Diana Buttu, uma advogada palestiniana-canadiana, disse à revista Time, transmitindo um relato da mulher de Abu Toha, que “ele foi obrigado a pôr o filho no chão... Todos foram obrigados a andar com as mãos no ar. Ele levantou os braços no ar... [e] cerca de 200 outras pessoas foram retiradas da fila e raptadas”.
Em 20 de novembro, Michael Luo, da The New Yorker, confirmou a detenção de Abu Toha. A PEN América e a PEN Internacional lançaram apelos urgentes à sua libertação. Um dia depois, o Democracy Now! noticiou que Abu Toha tinha sido libertado de uma prisão israelita em Negev.
Espancado, hospitalizado e eventualmente autorizado a sair de Gaza, Abu Toha também carregava consigo a dor. Lamentou a perda do seu amigo Refaat Alareer. “Ele é alguém que não queria morrer”, disse Abu Toha ao Democracy Now! em janeiro. “O seu corpo ainda está debaixo dos escombros.”

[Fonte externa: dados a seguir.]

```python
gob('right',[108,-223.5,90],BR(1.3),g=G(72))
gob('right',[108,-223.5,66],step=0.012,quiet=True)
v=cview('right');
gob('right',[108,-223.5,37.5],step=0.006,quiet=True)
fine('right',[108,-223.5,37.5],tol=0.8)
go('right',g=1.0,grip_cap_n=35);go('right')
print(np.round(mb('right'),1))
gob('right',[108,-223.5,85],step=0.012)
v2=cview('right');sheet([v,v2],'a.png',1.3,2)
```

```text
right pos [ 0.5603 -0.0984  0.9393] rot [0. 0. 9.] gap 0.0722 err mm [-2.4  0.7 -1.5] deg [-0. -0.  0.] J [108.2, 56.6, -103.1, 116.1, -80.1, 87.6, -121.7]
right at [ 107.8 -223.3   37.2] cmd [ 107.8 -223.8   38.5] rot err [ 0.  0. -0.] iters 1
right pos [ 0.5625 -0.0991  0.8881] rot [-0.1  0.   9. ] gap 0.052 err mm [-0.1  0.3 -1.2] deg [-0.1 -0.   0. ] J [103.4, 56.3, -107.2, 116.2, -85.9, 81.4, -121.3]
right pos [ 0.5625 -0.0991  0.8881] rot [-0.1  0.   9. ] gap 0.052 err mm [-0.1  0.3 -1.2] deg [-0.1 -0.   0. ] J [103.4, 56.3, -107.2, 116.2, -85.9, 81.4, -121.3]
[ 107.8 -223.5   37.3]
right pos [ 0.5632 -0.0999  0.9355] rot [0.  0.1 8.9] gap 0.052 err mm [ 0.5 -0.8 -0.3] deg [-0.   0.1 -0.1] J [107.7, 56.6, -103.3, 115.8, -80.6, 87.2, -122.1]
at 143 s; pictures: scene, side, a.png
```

Lembrava-se de Refaat não só pela sua poesia, mas pela alegria que partilhavam - “apanhar morangos e trocar piadas no campus”.
É no poema de Alareer “If I Must Die” que Abu Toha encontra uma linha de profecia e resistência. “No seu poema 'If I Must Die', ele não disse 'If I die'. 'Se tiver de morrer', se a minha morte for uma necessidade, 'Que seja uma esperança. Que seja um conto. Que traga esperança”. E é realmente muito, muito, muito solidário e muito, muito bonito ver que muitas pessoas em todo o mundo estão a ler o seu poema e a lavantar o seu papagaio”.
E acrescentou: “E tenho a certeza de que Refaat está lá fora, a ver - quero dizer, embora o seu corpo ainda esteja debaixo de escombros, mas o seu espírito, a sua alma está a ver tudo. Ele está a ver os papagaios que estão a voar no céu do mundo livre. E penso, acredito, que a sua única esperança neste momento é que estes papagaios voem sobre Gaza para proteger as crianças e as mães e os pais e toda a gente em Gaza dos ataques aéreos israelitas”.